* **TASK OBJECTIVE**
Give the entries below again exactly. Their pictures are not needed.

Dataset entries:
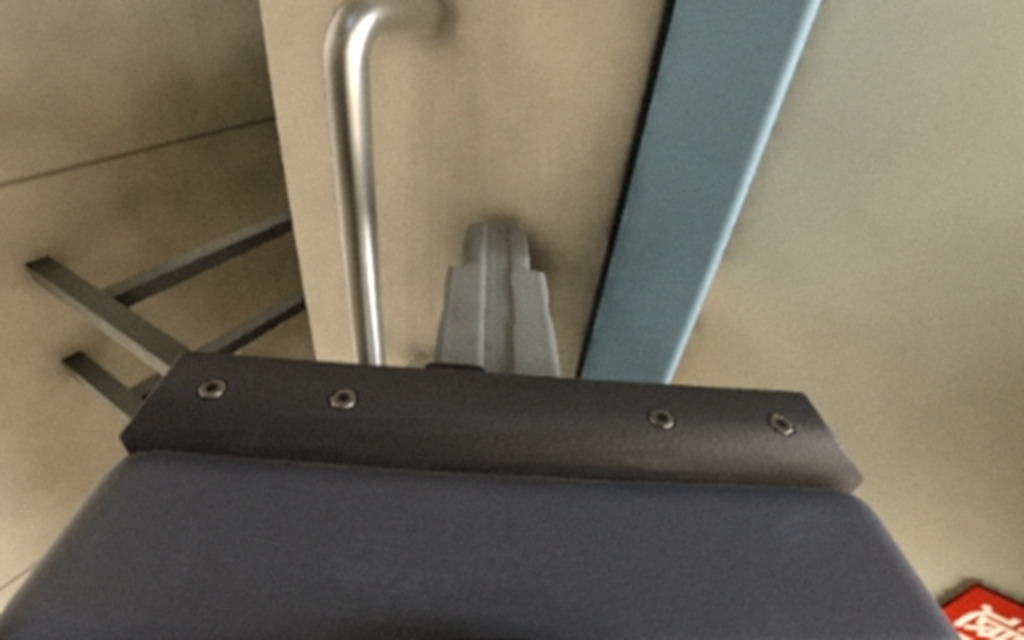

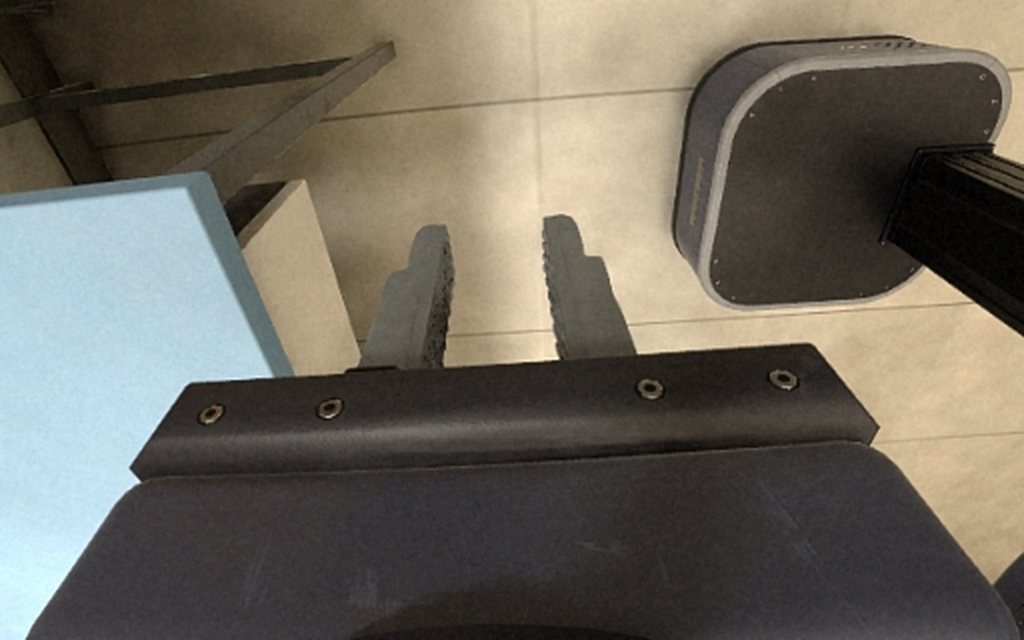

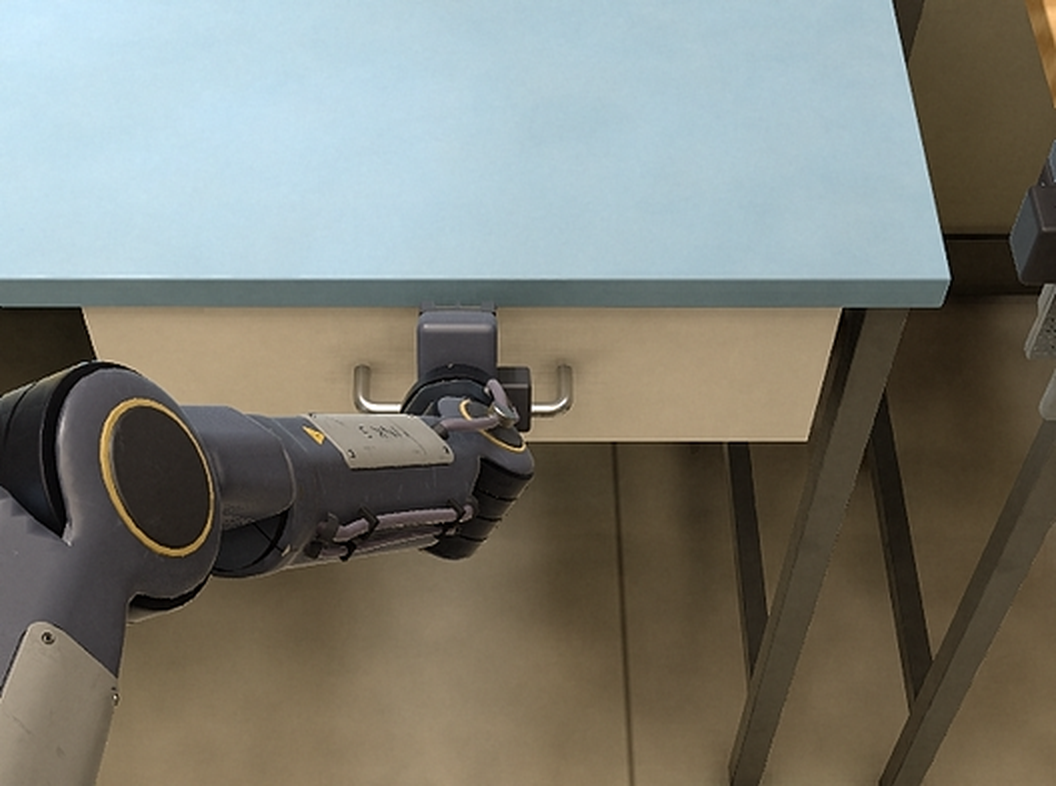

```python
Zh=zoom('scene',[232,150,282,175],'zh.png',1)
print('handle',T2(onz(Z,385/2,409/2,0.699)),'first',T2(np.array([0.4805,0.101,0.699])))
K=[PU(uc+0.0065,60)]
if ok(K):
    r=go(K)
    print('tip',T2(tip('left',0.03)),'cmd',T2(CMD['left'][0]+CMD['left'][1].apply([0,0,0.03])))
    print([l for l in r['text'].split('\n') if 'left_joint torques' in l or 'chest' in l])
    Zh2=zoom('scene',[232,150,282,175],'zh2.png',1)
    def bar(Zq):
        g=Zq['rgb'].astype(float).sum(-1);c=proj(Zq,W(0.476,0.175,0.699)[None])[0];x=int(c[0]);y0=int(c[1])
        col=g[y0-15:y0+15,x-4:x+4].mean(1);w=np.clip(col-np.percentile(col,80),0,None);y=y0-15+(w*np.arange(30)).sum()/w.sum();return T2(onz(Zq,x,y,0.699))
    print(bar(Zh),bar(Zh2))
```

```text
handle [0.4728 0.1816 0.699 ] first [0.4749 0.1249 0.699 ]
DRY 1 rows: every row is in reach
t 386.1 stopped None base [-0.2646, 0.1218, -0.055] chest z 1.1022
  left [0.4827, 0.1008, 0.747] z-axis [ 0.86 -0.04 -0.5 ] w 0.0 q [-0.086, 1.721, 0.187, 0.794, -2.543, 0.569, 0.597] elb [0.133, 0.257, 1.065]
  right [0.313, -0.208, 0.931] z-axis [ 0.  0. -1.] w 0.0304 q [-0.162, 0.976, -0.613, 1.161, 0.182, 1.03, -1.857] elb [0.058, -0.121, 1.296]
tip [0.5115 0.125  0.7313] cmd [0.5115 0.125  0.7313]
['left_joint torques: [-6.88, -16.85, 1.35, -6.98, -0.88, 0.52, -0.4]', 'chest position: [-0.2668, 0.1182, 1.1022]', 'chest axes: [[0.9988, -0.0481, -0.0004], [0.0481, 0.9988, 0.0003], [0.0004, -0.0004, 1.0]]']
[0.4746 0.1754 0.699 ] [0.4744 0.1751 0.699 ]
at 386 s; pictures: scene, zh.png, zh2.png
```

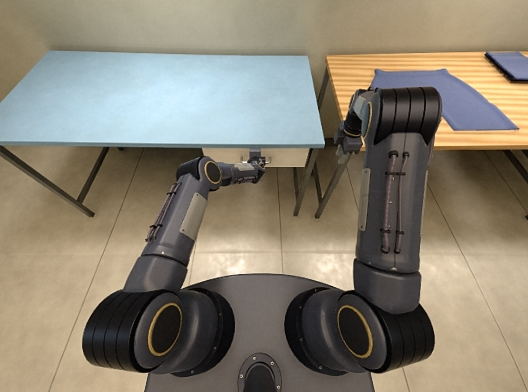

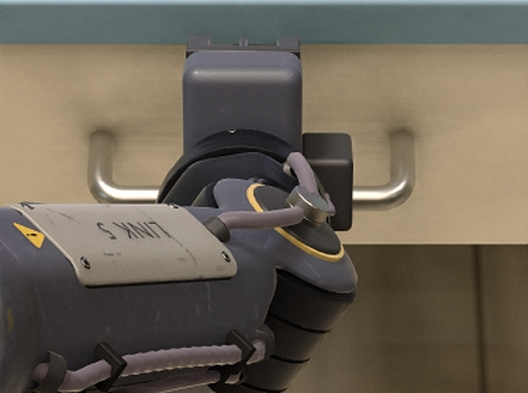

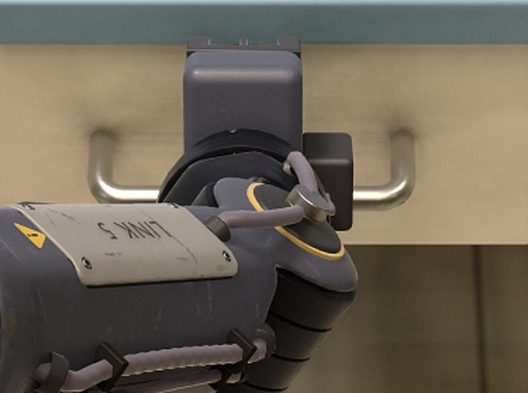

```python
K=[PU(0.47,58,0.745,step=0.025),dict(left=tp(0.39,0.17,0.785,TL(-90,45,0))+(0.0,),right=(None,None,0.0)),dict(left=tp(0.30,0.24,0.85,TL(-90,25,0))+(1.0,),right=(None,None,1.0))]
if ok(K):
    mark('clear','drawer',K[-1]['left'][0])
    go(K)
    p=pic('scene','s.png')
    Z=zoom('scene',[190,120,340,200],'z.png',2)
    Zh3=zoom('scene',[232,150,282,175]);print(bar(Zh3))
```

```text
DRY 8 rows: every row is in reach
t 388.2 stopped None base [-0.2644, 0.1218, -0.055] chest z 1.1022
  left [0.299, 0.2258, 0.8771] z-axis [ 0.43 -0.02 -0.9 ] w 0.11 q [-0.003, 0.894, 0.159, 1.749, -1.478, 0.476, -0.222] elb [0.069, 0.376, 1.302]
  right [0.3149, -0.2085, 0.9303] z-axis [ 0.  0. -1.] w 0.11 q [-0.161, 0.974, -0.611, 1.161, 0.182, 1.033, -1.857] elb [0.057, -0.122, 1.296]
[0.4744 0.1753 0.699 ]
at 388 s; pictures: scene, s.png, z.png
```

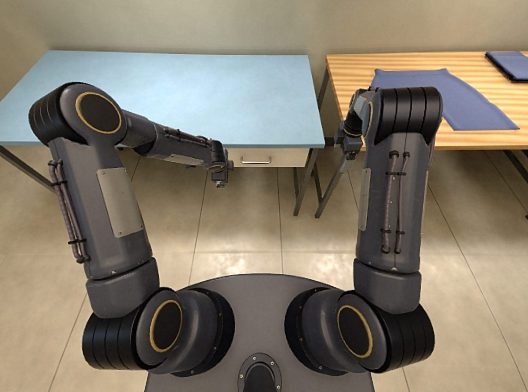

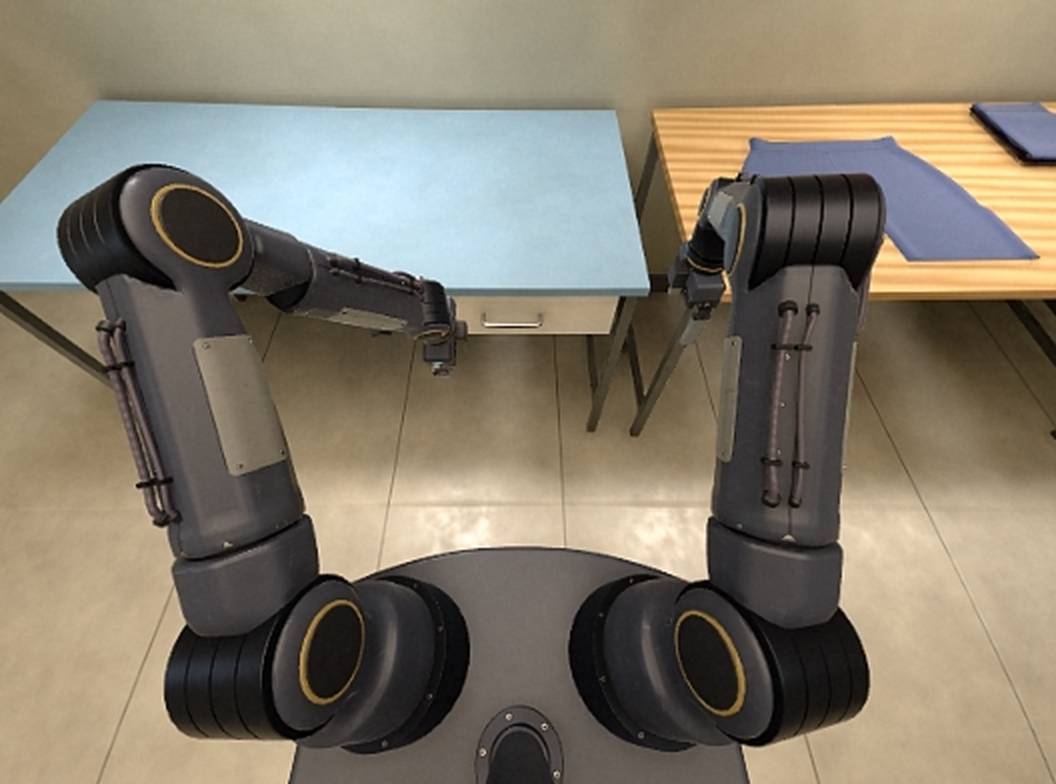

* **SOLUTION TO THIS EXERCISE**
```python
Zh=zoom('scene',[232,150,282,175],'zh.png',1)
print('handle',T2(onz(Z,385/2,409/2,0.699)),'first',T2(np.array([0.4805,0.101,0.699])))
K=[PU(uc+0.0065,60)]
if ok(K):
    r=go(K)
    print('tip',T2(tip('left',0.03)),'cmd',T2(CMD['left'][0]+CMD['left'][1].apply([0,0,0.03])))
    print([l for l in r['text'].split('\n') if 'left_joint torques' in l or 'chest' in l])
    Zh2=zoom('scene',[232,150,282,175],'zh2.png',1)
    def bar(Zq):
        g=Zq['rgb'].astype(float).sum(-1);c=proj(Zq,W(0.476,0.175,0.699)[None])[0];x=int(c[0]);y0=int(c[1])
        col=g[y0-15:y0+15,x-4:x+4].mean(1);w=np.clip(col-np.percentile(col,80),0,None);y=y0-15+(w*np.arange(30)).sum()/w.sum();return T2(onz(Zq,x,y,0.699))
    print(bar(Zh),bar(Zh2))
```

```text
handle [0.4728 0.1816 0.699 ] first [0.4749 0.1249 0.699 ]
DRY 1 rows: every row is in reach
t 386.1 stopped None base [-0.2646, 0.1218, -0.055] chest z 1.1022
  left [0.4827, 0.1008, 0.747] z-axis [ 0.86 -0.04 -0.5 ] w 0.0 q [-0.086, 1.721, 0.187, 0.794, -2.543, 0.569, 0.597] elb [0.133, 0.257, 1.065]
  right [0.313, -0.208, 0.931] z-axis [ 0.  0. -1.] w 0.0304 q [-0.162, 0.976, -0.613, 1.161, 0.182, 1.03, -1.857] elb [0.058, -0.121, 1.296]
tip [0.5115 0.125  0.7313] cmd [0.5115 0.125  0.7313]
['left_joint torques: [-6.88, -16.85, 1.35, -6.98, -0.88, 0.52, -0.4]', 'chest position: [-0.2668, 0.1182, 1.1022]', 'chest axes: [[0.9988, -0.0481, -0.0004], [0.0481, 0.9988, 0.0003], [0.0004, -0.0004, 1.0]]']
[0.4746 0.1754 0.699 ] [0.4744 0.1751 0.699 ]
at 386 s; pictures: scene, zh.png, zh2.png
```




```python
K=[PU(0.47,58,0.745,step=0.025),dict(left=tp(0.39,0.17,0.785,TL(-90,45,0))+(0.0,),right=(None,None,0.0)),dict(left=tp(0.30,0.24,0.85,TL(-90,25,0))+(1.0,),right=(None,None,1.0))]
if ok(K):
    mark('clear','drawer',K[-1]['left'][0])
    go(K)
    p=pic('scene','s.png')
    Z=zoom('scene',[190,120,340,200],'z.png',2)
    Zh3=zoom('scene',[232,150,282,175]);print(bar(Zh3))
```

```text
DRY 8 rows: every row is in reach
t 388.2 stopped None base [-0.2644, 0.1218, -0.055] chest z 1.1022
  left [0.299, 0.2258, 0.8771] z-axis [ 0.43 -0.02 -0.9 ] w 0.11 q [-0.003, 0.894, 0.159, 1.749, -1.478, 0.476, -0.222] elb [0.069, 0.376, 1.302]
  right [0.3149, -0.2085, 0.9303] z-axis [ 0.  0. -1.] w 0.11 q [-0.161, 0.974, -0.611, 1.161, 0.182, 1.033, -1.857] elb [0.057, -0.122, 1.296]
[0.4744 0.1753 0.699 ]
at 388 s; pictures: scene, s.png, z.png
```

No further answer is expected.